Professore Pasquale Ferraro

Prof Pasquale Ferraro

Pasquale Ferraro

Anatomo – patologo 1854 – 1931

   Pasquale Ferraro per la sua attività scientifica e didattica si affermò con autorevolezza nel mondo universitario dell’ultimo Ottocento e dei primi decenni del nostro secolo, ottenendo il riconoscimento ed il plauso dei più insigni cattedratici del tempo. Nacque a Curinga il 13 aprile 1854 da Francescantonio Ferraro e da Giovanna Diaco, compì tutti i suoi studi a Napoli ed in quella Università nel 1878 conseguì la laurea in Medicina e Chirurgia. Divenne subito allievo ed in seguito aiuto del professore Otto Von Schorn, direttore dell’Istituto di Anatomia Patologica della Regia Università di Napoli, tra le massime autorità del fondo universitario di allora.

A soli trentadue anni nel 1886 fu nominato professore di Ematologia nell’Università di Napoli.  

Nel 1888 risultò vincitore della Cattedra di Anatomia Patologica presso l’Università di Bologna e presso quella di Messina, optando per quest’ultima per la mitezza del clima e per la vicinanza al luogo natio al quale era profondamente legato. In quello stesso anno individuò il “vibrione colerico”, contro il parere dei più eminenti cattedratici del tempo, quale responsabile di una epidemia che stava mietendo vittime in Messina e Sicilia contribuendo a circoscriverla rapidamente. In segno di riconoscenza l’Amministrazione Comunale di Messina gli regalò un orologio d’oro massiccio appositamente commissionato per lui in Svizzera.

 Con Regio Decreto del 26 giugno 1905 veniva comandato, in seguito a sua specifica richiesta per motivi di studio, presso l’Università di Napoli dove assumeva la Cattedra di Ematologia che conservò ininterrottamente fino al 30 ottobre 1917.

 Quello di Napoli fu per lui un gradito soggiorno anche se si prolungò molto di più di quanto non fosse nei suoi desideri. Nel 1908, infatti, Messina veniva colpita da un violento terremoto e l’Università era rasa al suolo. Nel post terremoto iniziava una lenta ricostruzione della Facoltà di Medicina che vedeva in una prima fase la ricostituzione del primo triennio della stessa e solo in una seconda dell’Anatomia Patologica.  Il rettore dell’Università di Napoli nel comunicare al Professore Ferrare il suo ritorno a Messina cosi concludeva la sua lettera: “Ed ora permetta, illustre professore, che io, rendendomi interprete dei sentimenti dell’intero Corpo Accademico, porga a V. S. Ill.ma le più sentite azioni di grazie per il ragguardevole Suo contributo didattico, e le esprima il doveroso e sincero rammarico per la Sua dipartita da questo Ateneo. Con i sensi della mia più alta Stima.”

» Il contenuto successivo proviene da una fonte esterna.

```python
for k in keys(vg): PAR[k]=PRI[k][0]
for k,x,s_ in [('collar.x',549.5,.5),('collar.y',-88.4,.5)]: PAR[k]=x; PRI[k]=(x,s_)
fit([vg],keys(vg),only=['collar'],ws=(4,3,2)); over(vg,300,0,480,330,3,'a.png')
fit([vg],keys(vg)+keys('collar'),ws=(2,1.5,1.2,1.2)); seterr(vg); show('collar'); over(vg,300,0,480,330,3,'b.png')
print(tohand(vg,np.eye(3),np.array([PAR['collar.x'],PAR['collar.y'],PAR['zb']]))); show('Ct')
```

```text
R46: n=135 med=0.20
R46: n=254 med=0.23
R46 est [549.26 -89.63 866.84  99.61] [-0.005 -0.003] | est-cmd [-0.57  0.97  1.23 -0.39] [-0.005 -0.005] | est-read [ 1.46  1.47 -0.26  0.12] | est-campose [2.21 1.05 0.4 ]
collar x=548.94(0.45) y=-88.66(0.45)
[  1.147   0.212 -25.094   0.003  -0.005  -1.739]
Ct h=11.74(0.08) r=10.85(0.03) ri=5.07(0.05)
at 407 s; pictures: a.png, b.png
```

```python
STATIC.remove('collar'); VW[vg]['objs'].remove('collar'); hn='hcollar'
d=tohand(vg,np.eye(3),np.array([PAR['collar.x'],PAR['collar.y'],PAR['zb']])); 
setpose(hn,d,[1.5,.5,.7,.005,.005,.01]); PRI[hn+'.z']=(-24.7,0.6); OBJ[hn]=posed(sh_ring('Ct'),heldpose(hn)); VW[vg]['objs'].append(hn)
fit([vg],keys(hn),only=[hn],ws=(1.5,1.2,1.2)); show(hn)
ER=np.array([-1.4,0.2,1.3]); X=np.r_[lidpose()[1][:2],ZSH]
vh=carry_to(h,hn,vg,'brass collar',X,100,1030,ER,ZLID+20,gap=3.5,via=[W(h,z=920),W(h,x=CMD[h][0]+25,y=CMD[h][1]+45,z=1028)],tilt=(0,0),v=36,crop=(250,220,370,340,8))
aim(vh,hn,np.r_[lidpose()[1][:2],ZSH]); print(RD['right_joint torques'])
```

 Rientrato finalmente a Messina, si dedica intensamente alla ricostruzione dell’Istituto di Anatomia Patologica, facendone una vera scuola con annesso Museo Patologico; parecchi dei suoi allievi diventarono a loro volta docenti universitari.  Venne molto apprezzato dagli studenti per le sue doti umane e per la sua disponibilità al dialogo. Nel corso della sua lunga attività professionale divenne prima medico personale e poi amico fraterno di Padre Annibale di Francia, il fondatore dell’Orfanotrofio Antoniano Maschile di Messina, e parecchio si adoperò affinché molti bambini orfani trovassero accoglienza in quest’istituto. Legatissimo alla famiglia, vi amava trascorrere lunghi periodi. Ebbe nei confronti dei fratelli un amore paterno; la morte del genitore lo aveva colto ancora giovane aiuto universitario mentre il fratello e la sorella erano ancora in età scolare.

 Nel 1928 viene nominato preside della Facoltà di Medicina e Chirurgia della Regia Università di Messina. Fu autore di numerosi lavori scientifici: particolarmente importanti quelli sull’ipertrofia cardiaca, la cirrosi epatica ed il diabete mellito pubblicati sulle più importanti riviste scientifiche del tempo quale il Morgagni ed il Giornale Internazionale delle Scienze Mediche, nonché quelli in campo Ematologico, e di un compendio di Anatomia Patologica Speciale, edito da Vallardi che ebbe larghissima diffusione tra gli studenti del tempo e parecchie edizioni.